Woman with hair blowing in the wind

I began last week with finally getting my hair “done.” I hadn’t seen my hair goddess since, I don’t know, last year? Yet once again, I agonized over whether to leave the color completely alone or continue to get some highlights to break up the gray. A few days before the appointment, in a gathering with our “quaranteam,” I heard various unsolicited suggestions of what I should do. One girlfriend said she loved how the color had grown out and that I should leave it. That’s one for Team Gray. Another friend said I should dye my hair dark. One for Team “Get Rid of the Gray.” This is my same friend who years ago offered to pay for me to get rid of the gray. We’re old friends so I can take his comments. For the record, I have no problem telling him what he can do with his money AND advice. :-)

I admit, even after deciding many years ago to embrace the gray, occasionally I still waffle between loving and disliking it. Sometimes I feel like I’m way too young to have gray hair, but too old to pretend I don’t have any. I’m probably about 60% gray now. The struggle for me is not how it looks or feels on the outside...it is completely on the inside. I keep telling myself that am NOT my gray hair.

Woman with mask

Wearing a mask in public recently made me think about how you only see half a person’s face. While you can’t always tell if a person is smiling, if you look a person in the eyes you can see some emotion. Have you ever noticed how many people don’t look you in the eyes when you clink glasses? Eyes, eyes, eyes! You know what else you see in the eyes? Whether the person has had enough sleep, ate too much salt, or is dehydrated. I feel like the hairline is more pronounced too. During this season of staying home, I’ve been growing out my hair and taking measures to keep my fine, straight hair healthy. But, I have gray roots. The bottom of my hair, which you don’t notice with the mask, fades and blends to various shades of brown. With the mouth hidden, you lose vital information that helps you interpret what a person is really feeling, thinking, or saying. The parts you see are not giving you the complete picture.

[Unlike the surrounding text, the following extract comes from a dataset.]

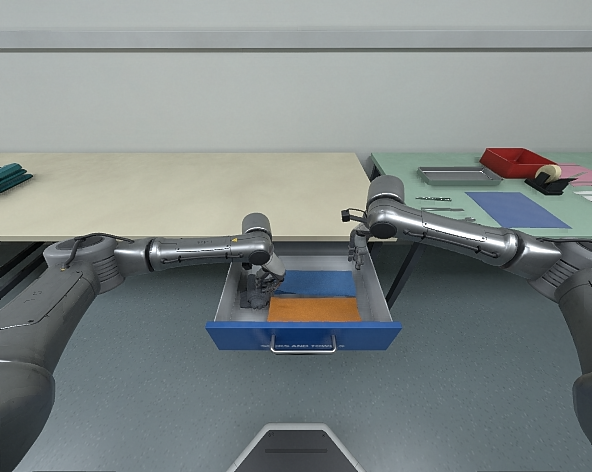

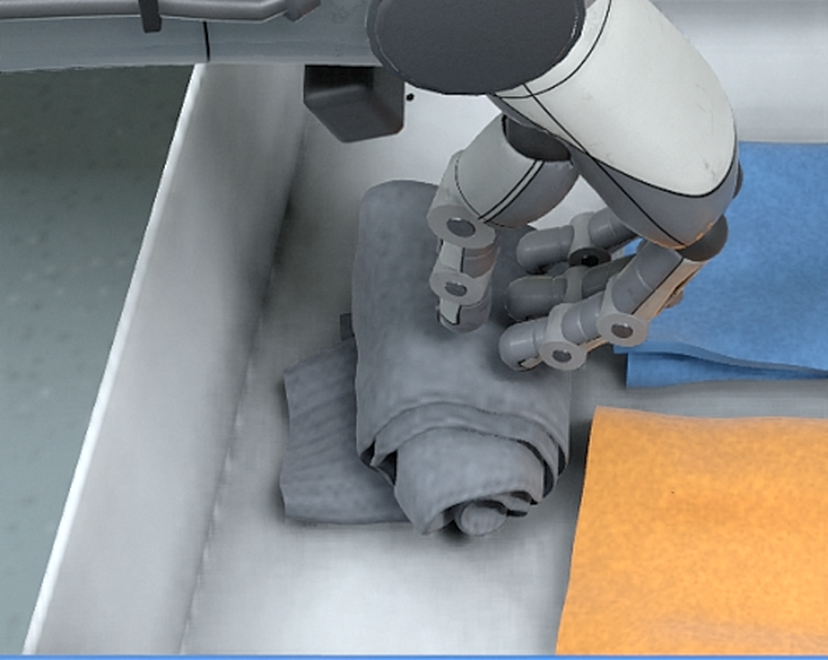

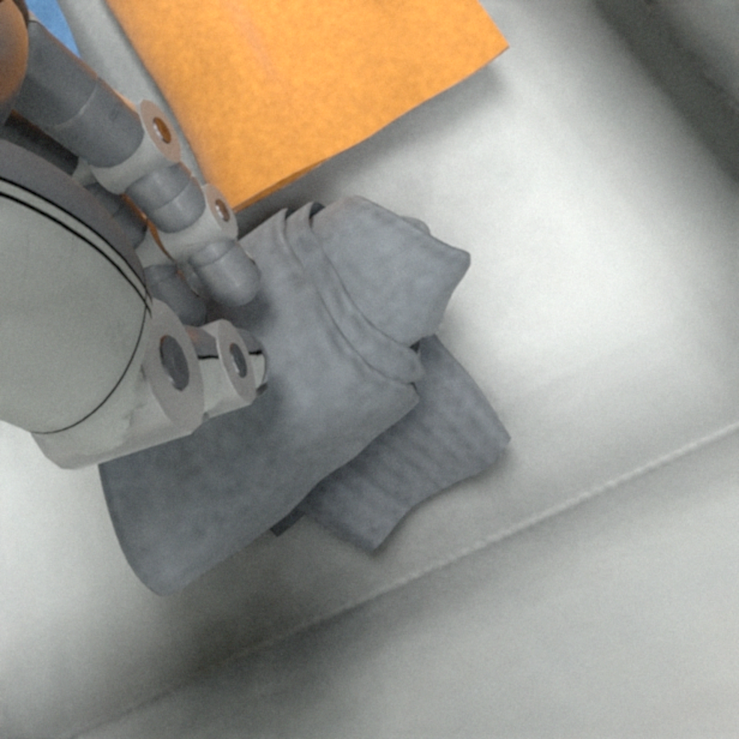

Let me tell you something, you are NOT your hair, your skin, a body part, your clothing, or anything people see on the outside. The whole you is so much more interesting, vibrant, and incredible!

Guy with colored hair

I heard a song many years ago by India Arie, a beautiful and amazing American soul and R&B singer/songwriter, that touched my core. It was at a time when I was struggling with low self image and she reminded me that there is more to a person than what’s on the outside. When I was little, I didn’t actually know my African mom’s skin color was different from most people around us, including my Dad’s. She was just my mom...and the most beautiful woman in the world. I’ve asked her if she experienced any racism in Canada and I’m so thankful and happy for her that she didn’t. It is heartbreaking that this isn’t the case for so many people. 

I can always color my gray hair, but what about the things I can’t change (and why should I have to), what then? I still get people commenting on my gray hair...some like it, some don’t. But, I don’t care. I’m doing me! I believe I am valuable and important, and I see others that way too. And yeah, I still want to look my best, but I find I’m most happy when I express MY creativity and MY personality. This is when you see the real me.

Song by India Arie - American soul and R&B Songwriter/Singer
https://m.youtube.com/watch?v=E_5jIt0f5Z4
...
I am not my hair
I am not this skin
I am not your expectations
I am the soul that lives within
….
Does the way I wear my hair make me a better person?
Does the way I wear my hair make me a better friend?
Does the way I wear my hair determine my integrity?
I am expressing my creativity

Comments

  1. So many things that I continue to learn about you, admire about you, and you continue to inspire me.

    I fully admit that I don't fully appreciate the "to go gray, or not to go gray" dilemma. My hair colour doesn't show the gray...yet. However, I continue to learn how to embrace my curls - what I see is unruly, undisciplined, unprofessional. But my hair is not a sum of me, just a piece. And I'm discovering that I like it...I like me.